Canadian Authors Beware – Amazon Kindle Launches in Canada

I’m an indie author and I live in Canada. This is not some strange admission; it’s a statement of fact. If you’re a Canadian author publishing via Amazon.com, this post is for you.

Since coming on the independent publishing scene in 2010, I’ve dealt primarily with Amazon.com as my ebook distributor. All my books are available on Amazon.com and its sister companies in the UK, France, and other countries where the Amazon Kindle (ebook) store is available. The majority of my buyers come from the US and the UK, so I was a happy camper. That was until Amazon set up shop with Amazon.ca as its new Kindle store in Canada.

You may wonder why this would not be a good thing for me, being that I am Canadian. I imagine Amazon Canada had some reservations as well. The launch of its Kindle store glided in so quietly I had no clue it even happened. They should’ve named it “Operation Stealth.” I only became aware it was up when I continued getting a message each time I touched my KDP (Kindle Direct Publishing) or Amazon.com account. Like the sound of an annoying cruise ship director blowing her whistle, a pop-up would appear on my screen announcing:

GREAT NEWS! You can now shop for digital content at Amazon.ca in Canadian dollars. Learn about transferring your account to Amazon.ca.

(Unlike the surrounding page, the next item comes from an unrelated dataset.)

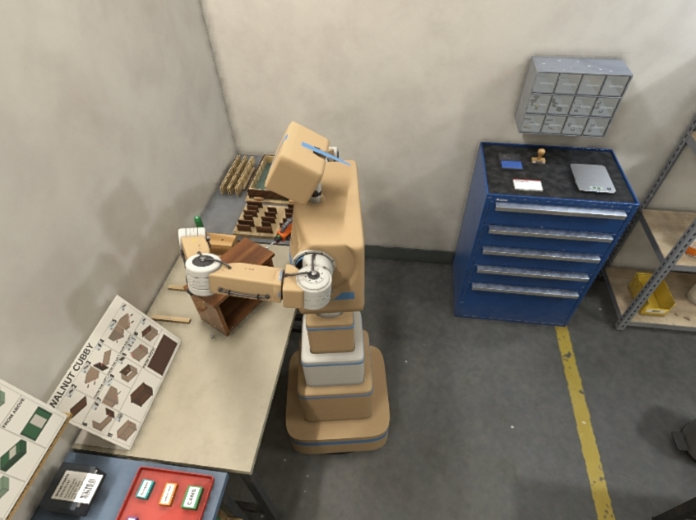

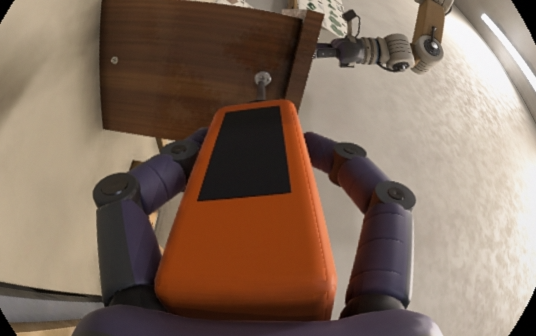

At the time, I was in the midst of publishing several books on KDP. The last thing I wanted was to change a process midstream. Soon thereafter, I noticed variances in the price of my books. Was the timing simply a coincidence with the launch of Amazon.ca? I think not.

Warning: The next few paragraphs contain complicated (sic) mathematical algorithms.

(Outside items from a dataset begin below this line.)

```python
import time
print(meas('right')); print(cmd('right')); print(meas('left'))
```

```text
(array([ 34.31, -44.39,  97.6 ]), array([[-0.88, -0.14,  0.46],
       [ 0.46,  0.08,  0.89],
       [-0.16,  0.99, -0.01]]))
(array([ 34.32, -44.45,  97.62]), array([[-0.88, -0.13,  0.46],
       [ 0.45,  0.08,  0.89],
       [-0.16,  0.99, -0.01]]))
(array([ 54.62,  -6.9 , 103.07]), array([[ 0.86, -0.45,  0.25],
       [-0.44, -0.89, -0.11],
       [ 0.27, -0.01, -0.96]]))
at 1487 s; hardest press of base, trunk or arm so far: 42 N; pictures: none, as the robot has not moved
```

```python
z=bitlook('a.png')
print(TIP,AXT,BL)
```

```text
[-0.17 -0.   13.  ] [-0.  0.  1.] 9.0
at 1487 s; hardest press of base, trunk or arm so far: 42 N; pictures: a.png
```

I published all my books through Amazon.com. When I listed my book at $4.99, I would see it at that price. Now I was seeing a discrepancy of a few cents on each of my books. $3.99 books were showing $4.04, and $4.99 books were showing $5.04 or $5.06. Considering the Canadian dollar was worth more than the US dollar at the time, I found this peculiar to say the least. I’d always purchased ebooks from Amazon.com with the understanding I was buying in USD, and I’d pay the applicable exchange rate at the time of purchase. I thought perhaps the variance I now saw took that into account, so I decided to test it out.

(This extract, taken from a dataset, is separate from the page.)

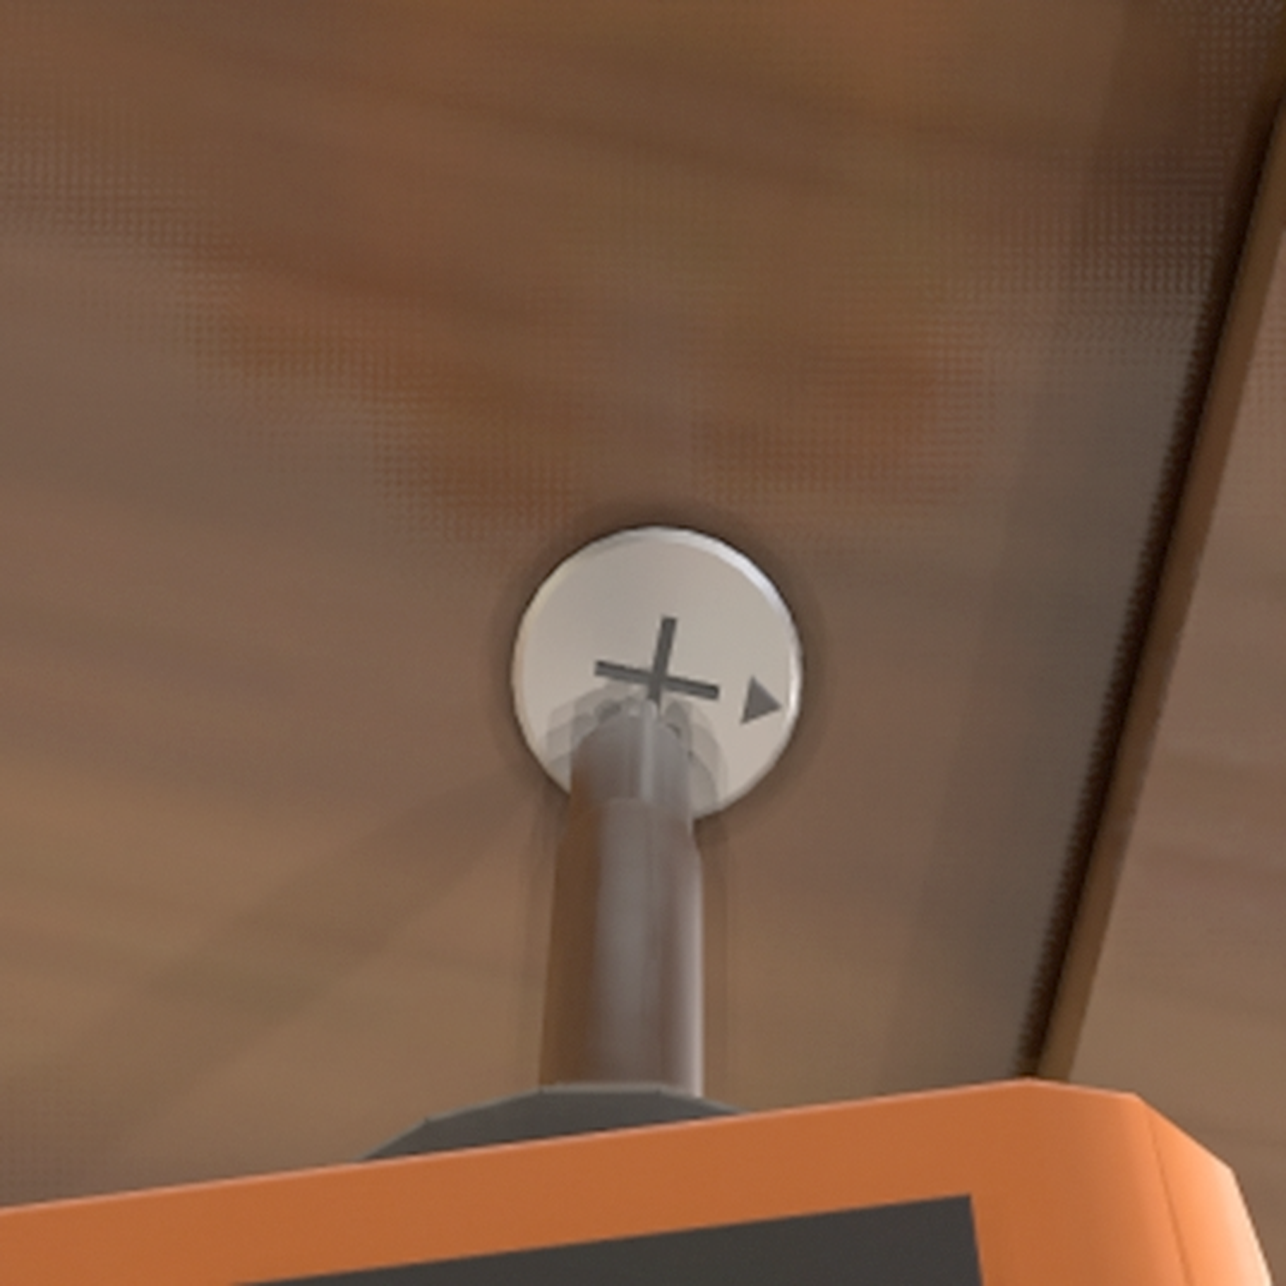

I bought a copy of one of my books I’d priced for $4.99, which now mysteriously showed $5.04 on Amazon.com. When the item appeared on my credit card statement, I was actually charged $5.16 Canadian. Seriously, what kind of hair-brained NEW math is this?

I went back and forth with KDP Help to figure out what was going on. They swore up and down my books on Amazon.com were at the prices I had set, but because I was in Canada, I was seeing them differently. They suggested I transfer to Amazon.ca, where the prices were closer (but not exactly) what I wanted. My $4.99 books were selling for $5.00, and my $2.99 books for going for $2.94. I absolutely despise the whole “nickel and dime” aspect of pricing, but I despise the lack of professional conduct more. I had a major headache after going around in circles with KDP Help for a few days. In the end, I settled for not getting a satisfactory answer – how pathetic is that?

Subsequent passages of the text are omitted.